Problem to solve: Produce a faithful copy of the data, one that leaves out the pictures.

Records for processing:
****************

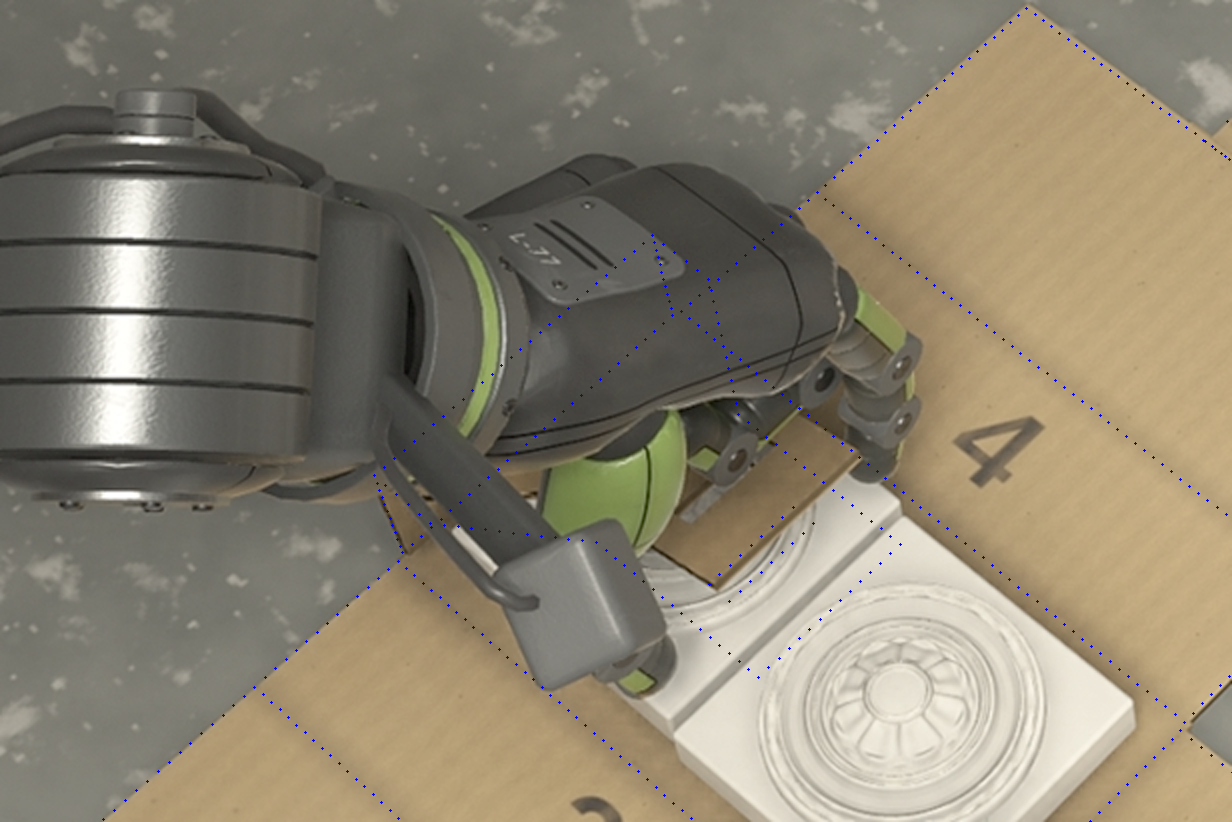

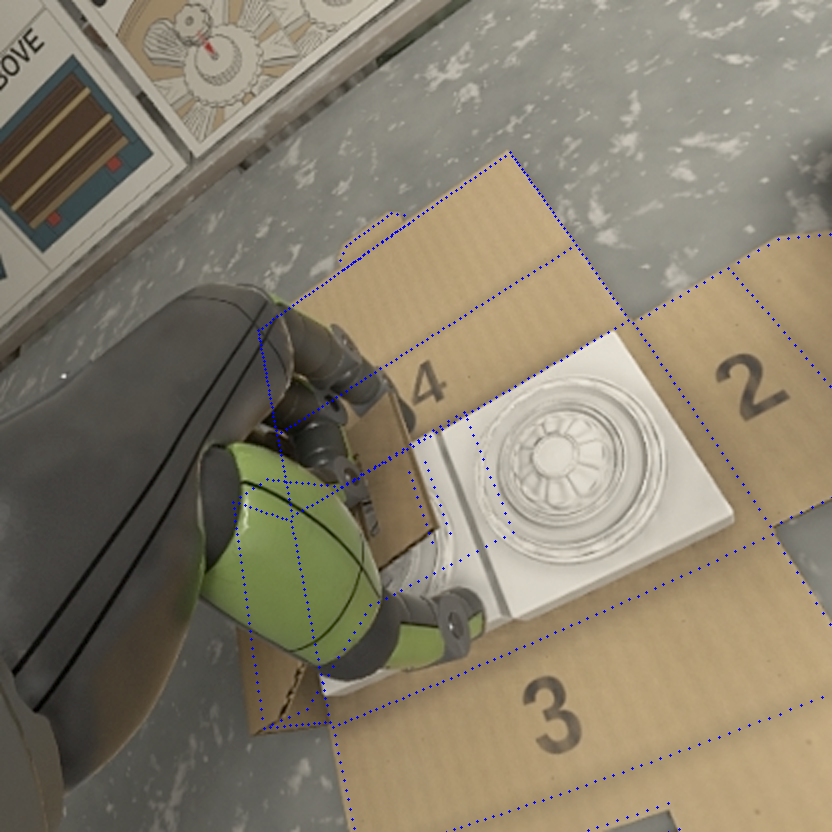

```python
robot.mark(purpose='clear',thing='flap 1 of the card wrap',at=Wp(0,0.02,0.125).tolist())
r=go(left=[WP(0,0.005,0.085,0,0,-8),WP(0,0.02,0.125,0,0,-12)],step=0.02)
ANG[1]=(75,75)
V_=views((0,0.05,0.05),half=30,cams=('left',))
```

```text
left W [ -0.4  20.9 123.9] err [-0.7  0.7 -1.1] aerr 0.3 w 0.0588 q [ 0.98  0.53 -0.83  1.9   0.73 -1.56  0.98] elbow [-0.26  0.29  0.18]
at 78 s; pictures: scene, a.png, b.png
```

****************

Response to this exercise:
```python
robot.mark(purpose='clear',thing='flap 1 of the card wrap',at=Wp(0,0.02,0.125).tolist())
r=go(left=[WP(0,0.005,0.085,0,0,-8),WP(0,0.02,0.125,0,0,-12)],step=0.02)
ANG[1]=(75,75)
V_=views((0,0.05,0.05),half=30,cams=('left',))
```

```text
left W [ -0.4  20.9 123.9] err [-0.7  0.7 -1.1] aerr 0.3 w 0.0588 q [ 0.98  0.53 -0.83  1.9   0.73 -1.56  0.98] elbow [-0.26  0.29  0.18]
at 78 s; pictures: scene, a.png, b.png
```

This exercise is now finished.